Sein Name ist Mensch

TANZTHEATER In „Bonnkrott – Eine Stadt tanzt“ treten ehemalige Junkies auf – im öffentlichen Raum, beim Bonner Hauptbahnhof, wo früher die Drogenszene war

Sieben Jahre war sie clean, dann hatte sie einen Rückfall. Jetzt bekommt sie Methadon. Das Stück ist für sie Teil ihres Neubeginns

VON ANJA KRÜGER

Petra steht auf dem tief liegenden Platz vor dem Hauptbahnhof. Sie hat ein Mikrofon in der Hand und erzählt, warum sie als Junkie hier ins „Bonner Loch“ gekommen ist. „Das Bonner Loch war ein Zufluchtsort für mich“, sagt die 53-Jährige. Im Hintergrund übersetzt Tänzer Mack Kubicki ihre Empfindungen aus dieser Zeit in Bewegung. Seine Gestik und seine Mimik zeigen eindrucksvoll und schaurig Schmerz, Angst und Verzweiflung, die hinter Petra liegen. Ab und zu gibt er klagende Laute von sich.

Das „Bonner Loch“ ist der Platz hinter der Unterführung, die vom Bahnhof in die Innenstadt führt. Lange traf sich hier die Drogenszene der Umgebung, bis sie zum nahe gelegenen Busbahnhof vertrieben wurde. Ein Platz für Obdachlose ist es immer noch. Treppen umgeben ihn. Am Wochenende dienten sie als Zuschauerplätze für das Stück „Bonnkrott – Eine Stadt tanzt“, ein Projekt des politischen Tanztheaters „Bodytalk“ von Rolf Baumgart und Yoshiko Waki.

Die beiden stehen in der Tradition der legendären Pina Bausch, die Tanz mit Gesang, Schauspiel, Pantomime und Artistik zu einer neuen Ausdrucksform verband. Sie begreifen ihr politisches Tanztheater als „radikal subjektiv“ und „radikal lokal“. In „Bonnkrott“ erzählen Ex-Junkies selbst ihre Geschichte, und zwar am Ort ihres Geschehens.
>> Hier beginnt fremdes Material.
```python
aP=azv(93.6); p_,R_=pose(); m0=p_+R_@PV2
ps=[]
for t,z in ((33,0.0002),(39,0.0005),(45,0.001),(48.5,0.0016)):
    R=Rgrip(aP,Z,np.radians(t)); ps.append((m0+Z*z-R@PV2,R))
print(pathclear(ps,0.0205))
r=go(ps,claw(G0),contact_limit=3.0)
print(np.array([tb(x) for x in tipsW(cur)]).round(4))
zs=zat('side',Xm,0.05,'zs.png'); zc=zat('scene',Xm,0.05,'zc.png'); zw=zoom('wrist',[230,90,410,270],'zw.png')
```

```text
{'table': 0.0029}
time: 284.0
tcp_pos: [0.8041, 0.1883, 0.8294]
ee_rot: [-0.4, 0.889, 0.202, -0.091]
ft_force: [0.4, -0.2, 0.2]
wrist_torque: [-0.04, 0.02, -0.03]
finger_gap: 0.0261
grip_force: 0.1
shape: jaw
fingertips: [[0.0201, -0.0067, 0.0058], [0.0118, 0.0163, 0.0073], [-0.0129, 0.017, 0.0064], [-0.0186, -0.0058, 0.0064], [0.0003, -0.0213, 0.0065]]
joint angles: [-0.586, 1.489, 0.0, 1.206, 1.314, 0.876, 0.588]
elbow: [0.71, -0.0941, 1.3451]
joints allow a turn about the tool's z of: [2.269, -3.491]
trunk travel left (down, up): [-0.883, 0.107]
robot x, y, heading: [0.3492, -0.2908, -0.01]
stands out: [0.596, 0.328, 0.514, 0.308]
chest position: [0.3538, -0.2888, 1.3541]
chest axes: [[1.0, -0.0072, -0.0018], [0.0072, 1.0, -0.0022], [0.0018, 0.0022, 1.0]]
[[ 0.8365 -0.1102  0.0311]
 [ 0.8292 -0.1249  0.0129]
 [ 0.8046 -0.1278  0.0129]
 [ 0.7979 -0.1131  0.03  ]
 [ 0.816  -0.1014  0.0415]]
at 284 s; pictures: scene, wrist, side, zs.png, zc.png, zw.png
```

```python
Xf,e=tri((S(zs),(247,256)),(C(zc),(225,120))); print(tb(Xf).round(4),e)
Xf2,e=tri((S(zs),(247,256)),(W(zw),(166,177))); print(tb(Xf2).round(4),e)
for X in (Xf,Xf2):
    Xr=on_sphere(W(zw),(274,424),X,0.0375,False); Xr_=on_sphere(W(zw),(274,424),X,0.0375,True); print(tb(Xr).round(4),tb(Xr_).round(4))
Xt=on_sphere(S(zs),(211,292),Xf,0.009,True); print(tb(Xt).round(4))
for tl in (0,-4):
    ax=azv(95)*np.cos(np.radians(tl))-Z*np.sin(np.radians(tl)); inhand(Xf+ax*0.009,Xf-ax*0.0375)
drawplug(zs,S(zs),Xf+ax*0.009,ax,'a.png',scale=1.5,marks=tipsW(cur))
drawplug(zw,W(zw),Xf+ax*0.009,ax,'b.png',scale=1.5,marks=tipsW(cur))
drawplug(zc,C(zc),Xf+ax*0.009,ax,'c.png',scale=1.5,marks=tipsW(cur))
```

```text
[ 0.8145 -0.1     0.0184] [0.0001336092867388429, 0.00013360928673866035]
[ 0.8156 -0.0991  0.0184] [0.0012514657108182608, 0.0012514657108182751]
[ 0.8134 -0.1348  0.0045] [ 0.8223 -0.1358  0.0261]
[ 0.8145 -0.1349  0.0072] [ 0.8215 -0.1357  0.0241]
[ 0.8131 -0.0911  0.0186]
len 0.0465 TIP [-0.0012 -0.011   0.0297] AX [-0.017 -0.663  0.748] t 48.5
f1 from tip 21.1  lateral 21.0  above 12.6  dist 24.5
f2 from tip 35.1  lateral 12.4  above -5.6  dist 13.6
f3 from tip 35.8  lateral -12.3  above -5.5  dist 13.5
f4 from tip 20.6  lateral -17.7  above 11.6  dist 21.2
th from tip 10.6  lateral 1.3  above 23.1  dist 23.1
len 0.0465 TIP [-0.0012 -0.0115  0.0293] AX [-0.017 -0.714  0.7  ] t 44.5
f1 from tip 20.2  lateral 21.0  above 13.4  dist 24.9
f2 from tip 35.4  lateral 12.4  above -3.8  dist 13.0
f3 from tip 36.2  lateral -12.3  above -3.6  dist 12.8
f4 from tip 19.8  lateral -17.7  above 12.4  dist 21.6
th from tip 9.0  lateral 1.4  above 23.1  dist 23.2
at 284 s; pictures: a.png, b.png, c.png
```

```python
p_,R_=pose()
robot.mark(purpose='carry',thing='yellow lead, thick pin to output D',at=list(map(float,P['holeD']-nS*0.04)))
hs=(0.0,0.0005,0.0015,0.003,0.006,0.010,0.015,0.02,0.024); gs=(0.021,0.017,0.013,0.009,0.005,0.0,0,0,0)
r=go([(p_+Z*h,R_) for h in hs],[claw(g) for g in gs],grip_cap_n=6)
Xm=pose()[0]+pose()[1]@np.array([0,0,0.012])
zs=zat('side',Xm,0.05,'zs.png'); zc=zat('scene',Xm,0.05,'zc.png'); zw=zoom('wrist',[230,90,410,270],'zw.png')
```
Wakis Choreografie stellt sich in den Dienst dieser Erzählung.

Das Stück beginnt mit Sascha. „Ich bin 27 Jahre alt, mein halbes Leben bin ich in der Szene aktiv“, sagt er. Sascha ist obdachlos, seit seine Freundin ihn vor acht Jahren vor die Tür setzte. Früher hat er im „Bonner Loch“ gelebt. Er zeigt mit dem Finger auf eine Ecke: „Dahinten habe ich geschlafen“, sagt er. Inzwischen ist er unter eine Eisenbahnbrücke gezogen. Seine Gesundheit ist ruiniert, er hat Hepatitis C. Jetzt ist er im Methadonprogramm. Das Ensemble kreist Sascha ein, alle zerren an ihm.

Jeder hat Ratschläge, wie er seine Lage ändern kann. „Du musst das rational angehen“, rät einer. Die Tänzerin Sylvana Seddig fragt die Zuschauer und Zuschauerinnen, die sich zu vielen Duzenden um den Platz gesammelt haben, ob sie Sascha einen Tipp geben können. Eine Frau muss lachen, ein anderer hat keine Idee. Eine dritte ist offensichtlich Sozialarbeiterin. „Wenn er die Finger von den Drogen lässt, klappt das schon“, sagt sie.

Interaktion mit dem Publikum ist typisch für Theater im öffentlichen Raum. Sascha hat genug von all den Ratschlägen – im Leben wie im Stück. „Immer nur dieses Negative, ich will auch mal was Lustiges sehen“, ruft er.

Ein erfüllter Wunsch

Zumindest im Stück wird Saschas Wunsch erfüllt. Auf Krücken tanzt das Ensemble zu Deep Purples Stück „Hush“ ausgelassen und mit beeindruckender Akrobatik. Die Tänzer treten in renommierten Häusern auf, der geniale Mack Kubicki etwa an der Berliner Volksbühne und an der Deutschen Oper am Rhein. Der Tanz mit den Krücken mündet in ein Figurenarrangement, das an einen Käfig erinnert. In der Mitte steht Petra. „Ich will hier raus“, ruft sie. Sieben Jahre war sie clean, dann hatte sie einen Rückfall. Jetzt bekommt sie Methadon. Das Stück ist für sie Teil ihres Neubeginns.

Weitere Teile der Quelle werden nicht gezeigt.